C’est aussi l’analyse de l’historien – Adam est professeur d’histoire – du basculement de l' »air du temps »qu’il situe en 1 979 quand les révolutionnaires sont passés de la gauche communiste à l’islamisme avec l’arrivée de Khomeiny en Iran et à l’ultra-libéralisme avec Thatcher et Reagan. Analyse du communautarisme.

Les amis d’autrefois pourront-ils se réunir autour du souvenir de l’un d’eux décédé?

 

Incendies – film de Denis Villeneuve, d’après la pièce de Wadji Mouawad

incendies-2010_diaporama.1295629438.jpg

Les guerres civiles sont les plus cruelles. Chrétiens, Palestiniens, musulmans se déchirent. Les vendettas, les représailles s’additionnent et seuls les chefs de guerres en tiennent un compte exact pendant des décénnies, remarque un personnage du film.

Quête des racines, quête d’identité …. les deux jumeaux canadiens sont projetés dans le Liban déchiré.
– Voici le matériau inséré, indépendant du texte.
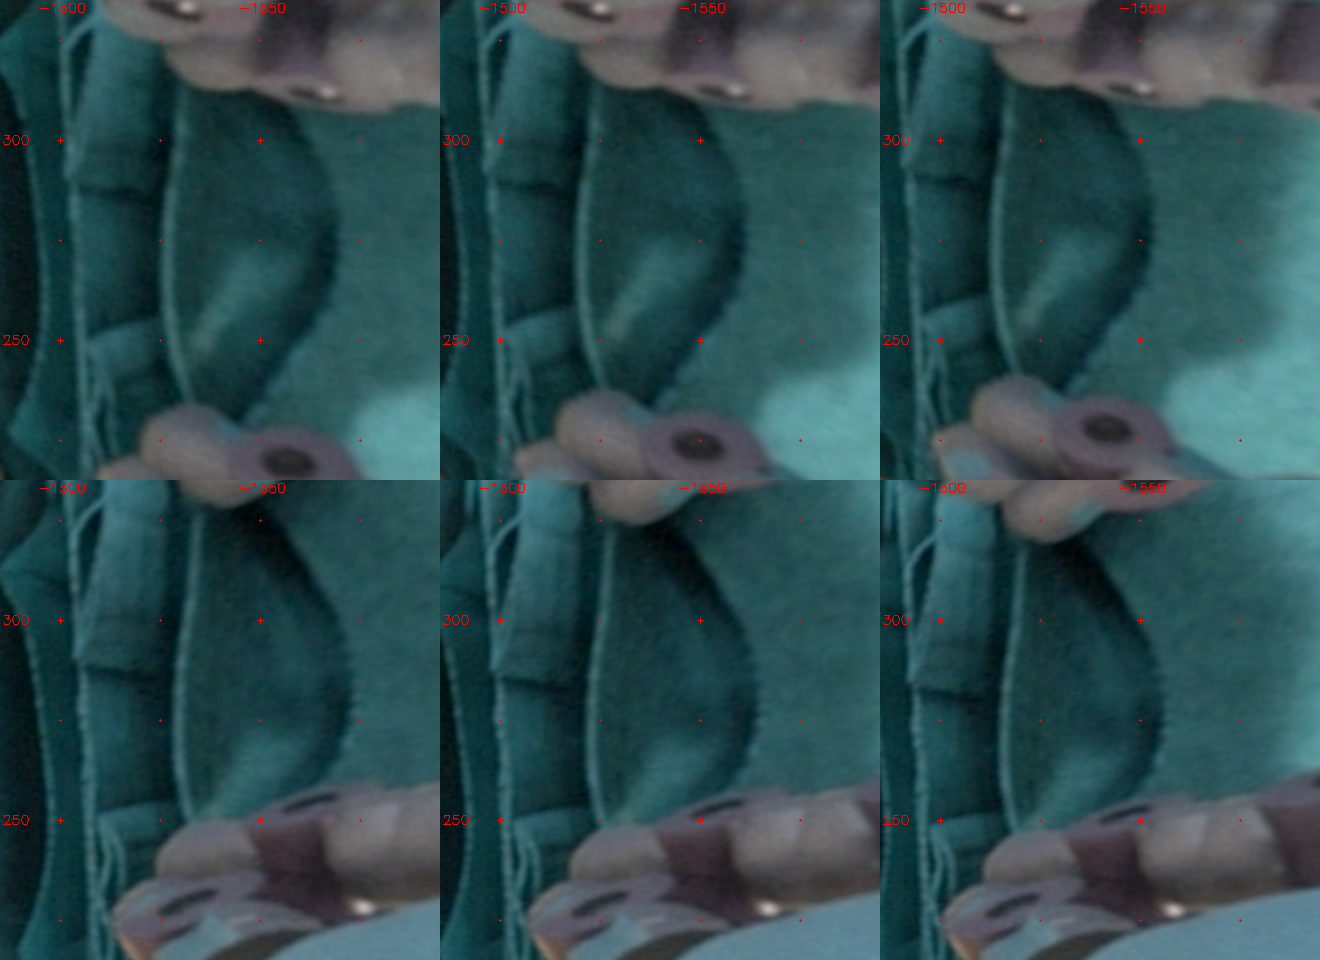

Thriller? On ne s’ennuie pas un instant pendant les 2h10 du film, les surprises et rebondissements  sont haletants.

Comment le cinéaste a-t il filmé ces décors de destructions absolues? Reconstitutions ou ruines encore visibles. La violence est extrême on n’en ressort pas indemne.

incendies2-2010_diaporama.1295631071.jpg

La ressemblance entre les deux actrices qui jouent  Lubna Azabal (Nawal Marwan, la mère). la mère et Jeanne, Mélissa Désormeaux-Poulin,la fille et les nombreux flash- back, exigent du spectateur une attention redoublée aux décors. Un téléphone portable, un 4×4 nous permettent de nous situer dans le temps.

Tragédie, tragédie des origines, j’aurais aimé voir la pièce de Wadji Mouawad dans la suite du théâtre antique.